If no one else knows, so be it. Folks who are right out on the edge aren't always easy for the rest of us to fathom. A great, troubled athlete can always claim that he is simply misunderstood by the public. Certainly it is hard to understand how a man who claims he is sick of publicity can appear in the Italian weekly magazine 7 wearing a wreath of fern leaves on his head and a bikini in one shot and relaxing under a beauty salon hair dryer in another, as Maradona recently did.
Maradona's Argentine teammate Jorge Valdano acknowledges that the star has made some p.r. mistakes. "But who hasn't?" he asks. "And just because he's Maradona, small things become gigantic things and are reported in the world's newspapers."
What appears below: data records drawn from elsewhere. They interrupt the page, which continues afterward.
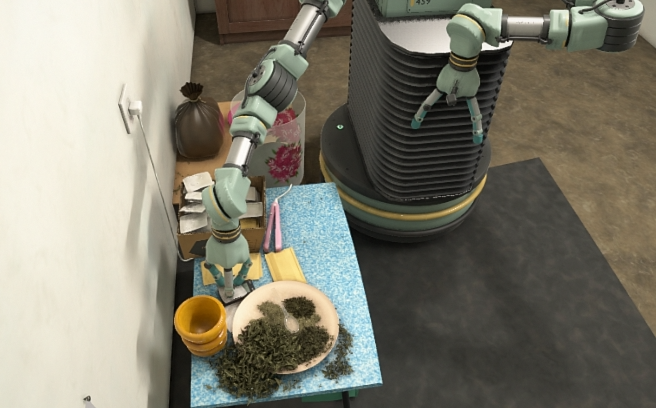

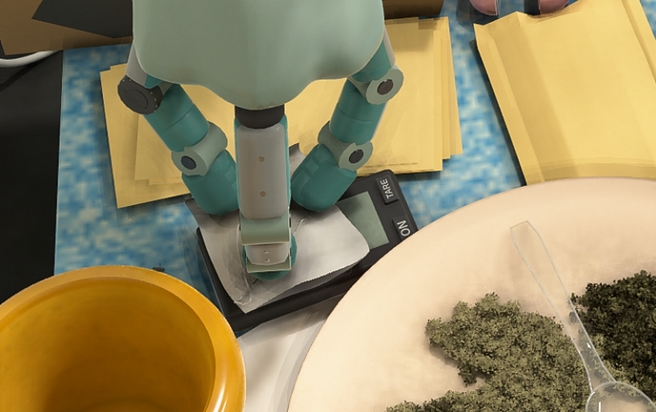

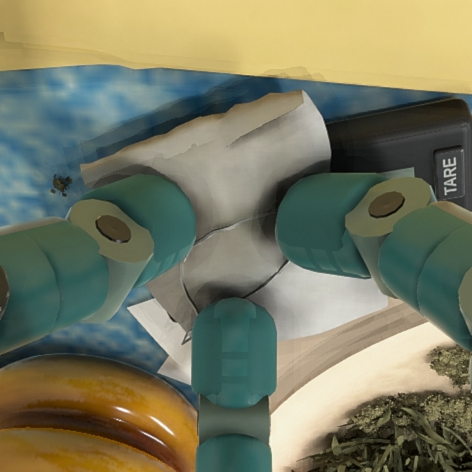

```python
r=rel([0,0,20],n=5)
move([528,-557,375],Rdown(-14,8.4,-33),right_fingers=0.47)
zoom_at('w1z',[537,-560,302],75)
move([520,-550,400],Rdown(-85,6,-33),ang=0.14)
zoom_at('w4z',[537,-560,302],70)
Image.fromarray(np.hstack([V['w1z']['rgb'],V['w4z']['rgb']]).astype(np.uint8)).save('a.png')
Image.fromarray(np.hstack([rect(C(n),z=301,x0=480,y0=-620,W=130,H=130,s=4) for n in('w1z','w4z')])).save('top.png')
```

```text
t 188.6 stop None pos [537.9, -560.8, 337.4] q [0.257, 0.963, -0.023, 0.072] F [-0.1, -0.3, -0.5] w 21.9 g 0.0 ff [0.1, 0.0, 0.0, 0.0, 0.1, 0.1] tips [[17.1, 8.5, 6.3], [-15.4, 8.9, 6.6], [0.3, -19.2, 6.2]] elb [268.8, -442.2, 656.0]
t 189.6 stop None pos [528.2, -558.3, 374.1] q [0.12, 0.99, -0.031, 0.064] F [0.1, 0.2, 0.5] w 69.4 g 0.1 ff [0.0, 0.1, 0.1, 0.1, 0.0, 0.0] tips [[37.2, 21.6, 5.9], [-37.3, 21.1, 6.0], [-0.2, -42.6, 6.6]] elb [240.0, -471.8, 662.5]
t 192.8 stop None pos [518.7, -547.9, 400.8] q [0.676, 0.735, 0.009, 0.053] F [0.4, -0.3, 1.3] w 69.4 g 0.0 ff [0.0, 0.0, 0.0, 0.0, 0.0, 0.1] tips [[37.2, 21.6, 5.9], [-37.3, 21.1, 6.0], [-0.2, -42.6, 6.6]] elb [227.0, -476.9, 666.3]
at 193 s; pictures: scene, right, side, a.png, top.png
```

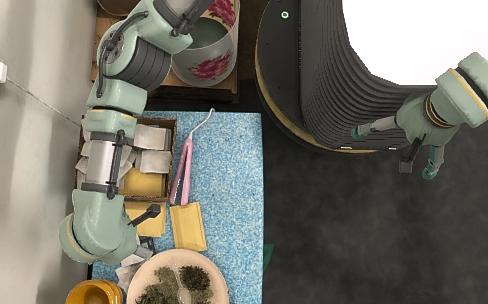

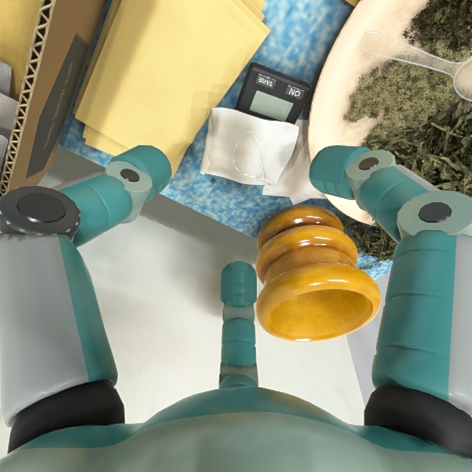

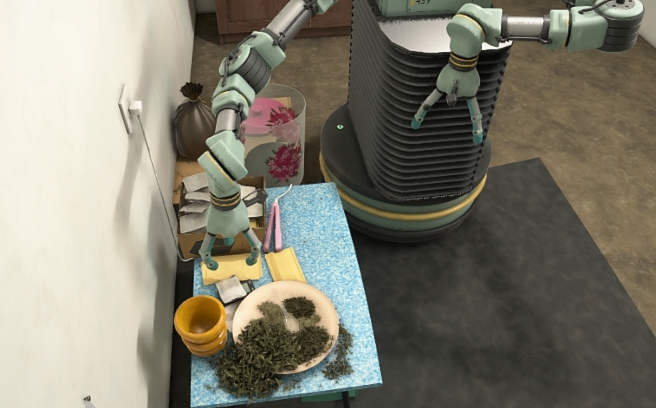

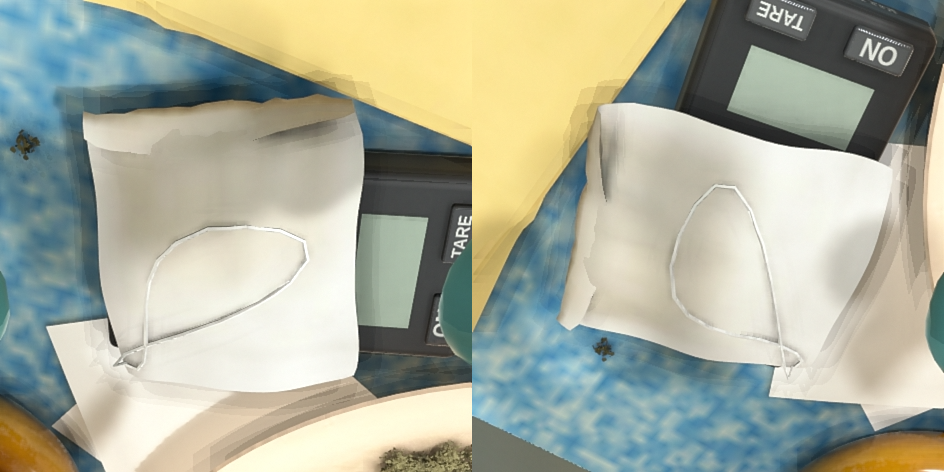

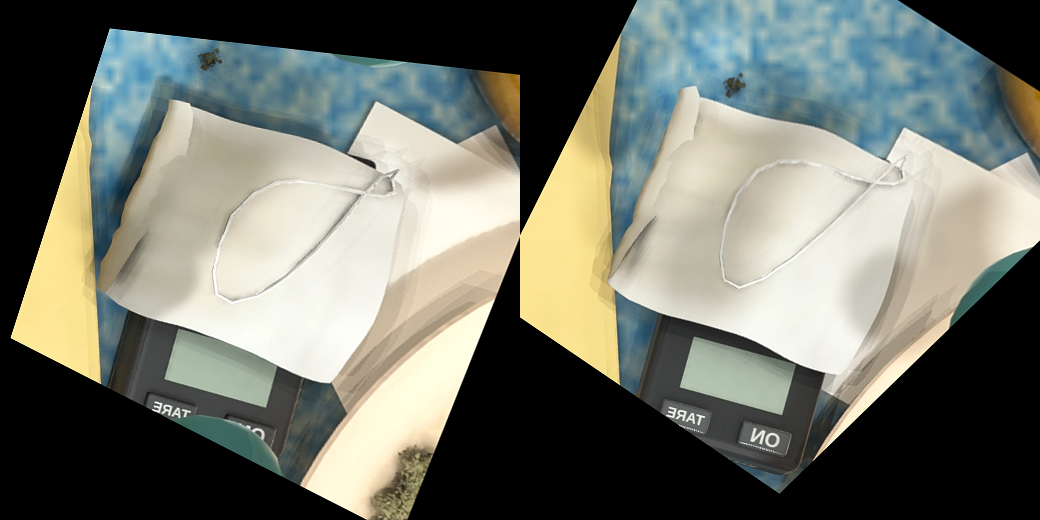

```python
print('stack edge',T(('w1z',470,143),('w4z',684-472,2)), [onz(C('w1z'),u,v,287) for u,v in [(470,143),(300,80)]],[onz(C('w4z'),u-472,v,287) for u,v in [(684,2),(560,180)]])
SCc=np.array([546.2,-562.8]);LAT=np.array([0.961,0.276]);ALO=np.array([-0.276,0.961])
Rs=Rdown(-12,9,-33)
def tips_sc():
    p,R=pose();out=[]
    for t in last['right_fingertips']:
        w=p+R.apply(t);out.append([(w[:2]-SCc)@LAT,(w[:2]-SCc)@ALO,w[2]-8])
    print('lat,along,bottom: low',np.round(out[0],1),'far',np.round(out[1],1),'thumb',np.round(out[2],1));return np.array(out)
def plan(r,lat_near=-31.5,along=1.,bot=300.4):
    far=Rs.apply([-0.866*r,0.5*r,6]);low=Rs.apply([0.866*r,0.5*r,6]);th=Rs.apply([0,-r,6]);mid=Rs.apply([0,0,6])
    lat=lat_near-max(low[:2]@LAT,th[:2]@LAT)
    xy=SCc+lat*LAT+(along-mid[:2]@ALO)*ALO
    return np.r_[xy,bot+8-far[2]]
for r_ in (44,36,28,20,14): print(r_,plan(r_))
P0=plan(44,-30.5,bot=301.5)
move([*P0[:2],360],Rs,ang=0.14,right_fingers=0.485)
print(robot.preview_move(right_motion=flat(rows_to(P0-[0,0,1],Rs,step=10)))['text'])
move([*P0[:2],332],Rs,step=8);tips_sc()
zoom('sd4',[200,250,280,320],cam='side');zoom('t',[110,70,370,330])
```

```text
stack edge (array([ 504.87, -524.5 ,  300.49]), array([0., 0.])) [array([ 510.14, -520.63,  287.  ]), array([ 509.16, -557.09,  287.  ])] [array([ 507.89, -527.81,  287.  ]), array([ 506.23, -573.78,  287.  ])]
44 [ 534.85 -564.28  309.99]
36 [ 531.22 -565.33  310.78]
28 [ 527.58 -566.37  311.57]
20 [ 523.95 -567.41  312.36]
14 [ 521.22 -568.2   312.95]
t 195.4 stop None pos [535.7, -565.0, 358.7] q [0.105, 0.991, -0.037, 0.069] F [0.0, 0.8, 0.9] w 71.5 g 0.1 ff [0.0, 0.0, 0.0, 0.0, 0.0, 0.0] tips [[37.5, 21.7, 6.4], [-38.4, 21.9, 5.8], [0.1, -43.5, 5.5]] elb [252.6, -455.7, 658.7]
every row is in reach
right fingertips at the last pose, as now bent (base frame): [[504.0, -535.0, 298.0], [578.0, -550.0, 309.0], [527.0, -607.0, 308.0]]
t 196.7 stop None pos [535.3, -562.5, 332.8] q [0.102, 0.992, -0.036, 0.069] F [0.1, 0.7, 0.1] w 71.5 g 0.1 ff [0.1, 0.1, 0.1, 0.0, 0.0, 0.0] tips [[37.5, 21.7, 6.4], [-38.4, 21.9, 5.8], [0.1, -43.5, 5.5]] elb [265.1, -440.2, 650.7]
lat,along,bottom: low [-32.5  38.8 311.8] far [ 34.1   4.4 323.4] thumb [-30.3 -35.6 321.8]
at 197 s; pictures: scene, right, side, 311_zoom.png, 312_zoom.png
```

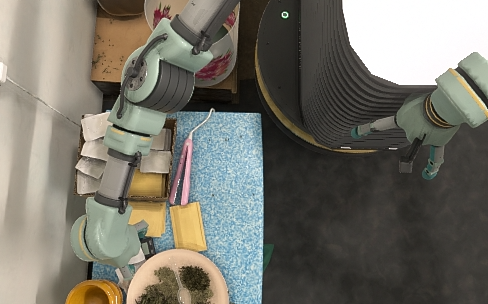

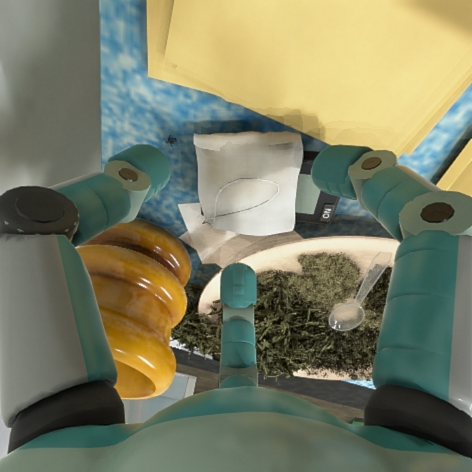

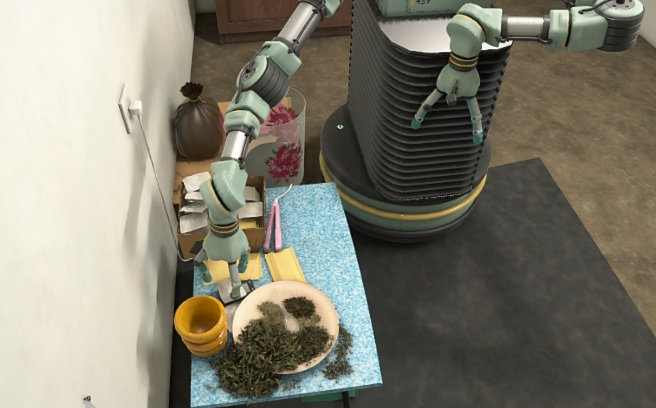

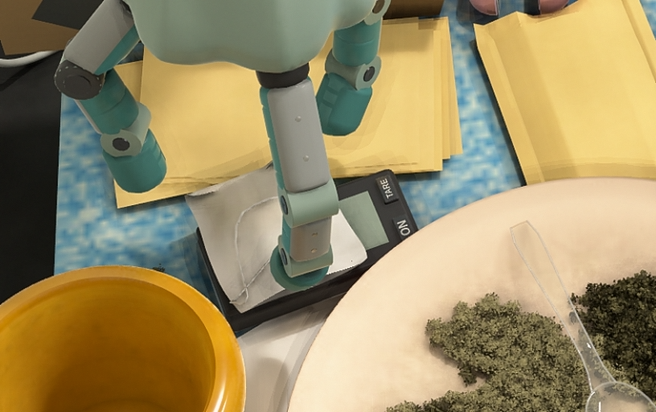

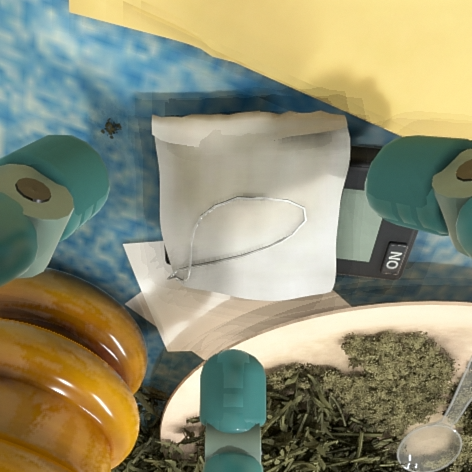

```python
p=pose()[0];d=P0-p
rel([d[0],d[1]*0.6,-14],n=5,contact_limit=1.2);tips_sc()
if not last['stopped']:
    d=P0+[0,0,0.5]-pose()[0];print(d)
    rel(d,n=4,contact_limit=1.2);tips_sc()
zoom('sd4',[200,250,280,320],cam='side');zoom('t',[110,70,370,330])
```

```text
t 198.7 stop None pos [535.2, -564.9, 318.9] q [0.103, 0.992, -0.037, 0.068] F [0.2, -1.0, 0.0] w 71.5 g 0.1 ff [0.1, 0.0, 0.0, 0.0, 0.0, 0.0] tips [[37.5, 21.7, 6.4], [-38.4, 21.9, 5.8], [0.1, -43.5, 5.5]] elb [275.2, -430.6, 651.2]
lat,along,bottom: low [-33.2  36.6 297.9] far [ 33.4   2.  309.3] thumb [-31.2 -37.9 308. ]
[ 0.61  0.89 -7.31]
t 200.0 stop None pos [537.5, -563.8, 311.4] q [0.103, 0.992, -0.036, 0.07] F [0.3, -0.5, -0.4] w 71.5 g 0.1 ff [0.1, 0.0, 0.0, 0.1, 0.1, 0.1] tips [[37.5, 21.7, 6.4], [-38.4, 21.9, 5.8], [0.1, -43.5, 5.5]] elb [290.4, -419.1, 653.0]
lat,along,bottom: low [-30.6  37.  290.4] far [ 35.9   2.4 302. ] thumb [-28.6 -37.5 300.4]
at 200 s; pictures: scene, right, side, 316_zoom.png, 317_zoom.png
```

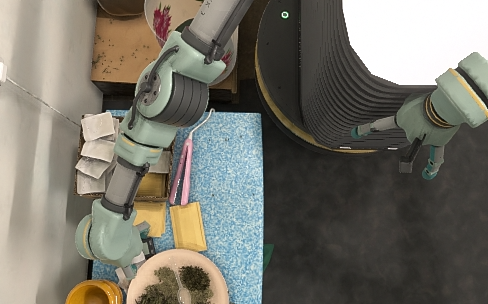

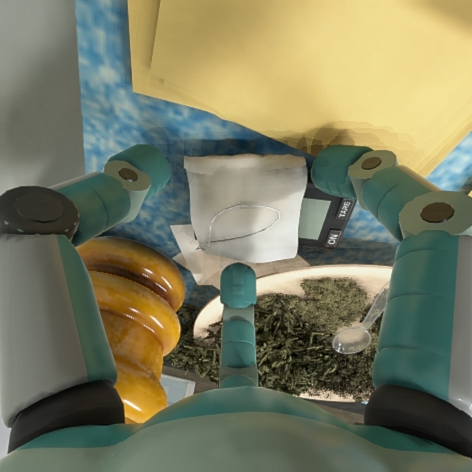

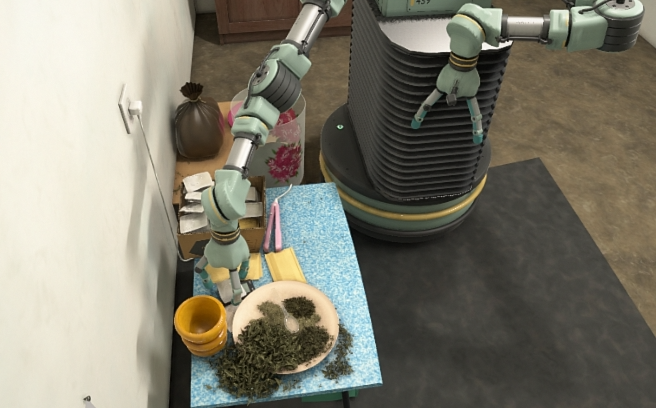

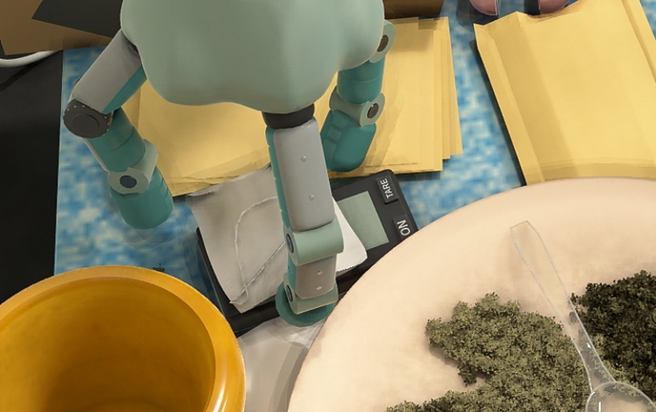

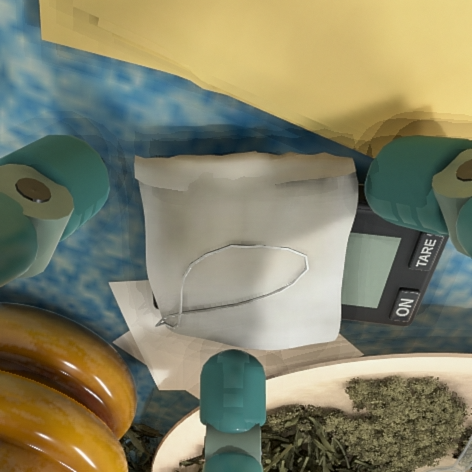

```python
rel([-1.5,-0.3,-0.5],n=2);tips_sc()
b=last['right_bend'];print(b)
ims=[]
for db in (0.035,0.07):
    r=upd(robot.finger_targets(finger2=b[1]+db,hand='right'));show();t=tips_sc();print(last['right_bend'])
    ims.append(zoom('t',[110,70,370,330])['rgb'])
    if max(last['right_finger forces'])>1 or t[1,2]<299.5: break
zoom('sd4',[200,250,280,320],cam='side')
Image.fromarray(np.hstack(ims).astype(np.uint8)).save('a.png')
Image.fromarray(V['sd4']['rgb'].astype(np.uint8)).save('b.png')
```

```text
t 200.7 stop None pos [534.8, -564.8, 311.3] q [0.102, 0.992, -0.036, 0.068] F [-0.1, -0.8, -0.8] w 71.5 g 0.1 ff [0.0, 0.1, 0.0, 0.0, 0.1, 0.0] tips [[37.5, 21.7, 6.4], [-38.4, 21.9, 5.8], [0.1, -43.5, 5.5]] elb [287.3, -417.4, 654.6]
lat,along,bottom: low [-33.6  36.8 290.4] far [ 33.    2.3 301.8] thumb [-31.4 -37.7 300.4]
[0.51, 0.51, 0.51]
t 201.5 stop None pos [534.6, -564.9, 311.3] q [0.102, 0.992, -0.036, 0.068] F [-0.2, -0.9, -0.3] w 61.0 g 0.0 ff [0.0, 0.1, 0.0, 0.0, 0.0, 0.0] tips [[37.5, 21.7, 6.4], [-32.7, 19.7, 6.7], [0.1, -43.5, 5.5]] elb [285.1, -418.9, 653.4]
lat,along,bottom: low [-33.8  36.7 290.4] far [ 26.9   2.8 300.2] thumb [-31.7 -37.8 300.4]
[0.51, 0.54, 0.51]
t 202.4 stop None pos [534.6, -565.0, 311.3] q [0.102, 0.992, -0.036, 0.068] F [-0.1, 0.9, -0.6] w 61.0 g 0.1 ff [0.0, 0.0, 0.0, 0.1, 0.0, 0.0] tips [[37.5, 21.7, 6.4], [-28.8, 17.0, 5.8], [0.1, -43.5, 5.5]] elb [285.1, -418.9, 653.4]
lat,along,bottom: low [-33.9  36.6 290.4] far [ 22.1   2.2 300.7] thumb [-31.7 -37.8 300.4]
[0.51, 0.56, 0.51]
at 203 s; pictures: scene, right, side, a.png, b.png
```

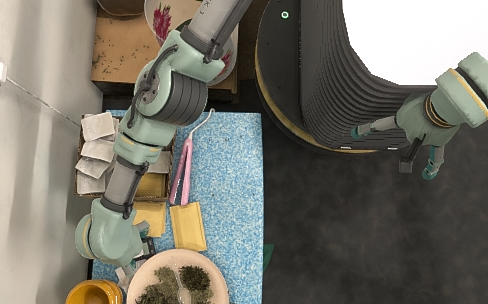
This undeniably is true. When Maradona said in December that the 1990 World Cup draw was rigged, the news traveled around the globe faster than a space shuttle. Likewise, when he chartered an Aerolineas Argentinas Boeing 747 and flew a few hundred friends from Rome to Buenos Aires for his million-dollar wedding last November in that inflation-wracked country, it made the gossip sheets everywhere. No one will deny that Maradona is whimsical, emotional and naive. Even he will admit as much. "If at times I get angry or I complain, it's because I don't know how to keep my feelings quiet," he says. "And I don't want to learn."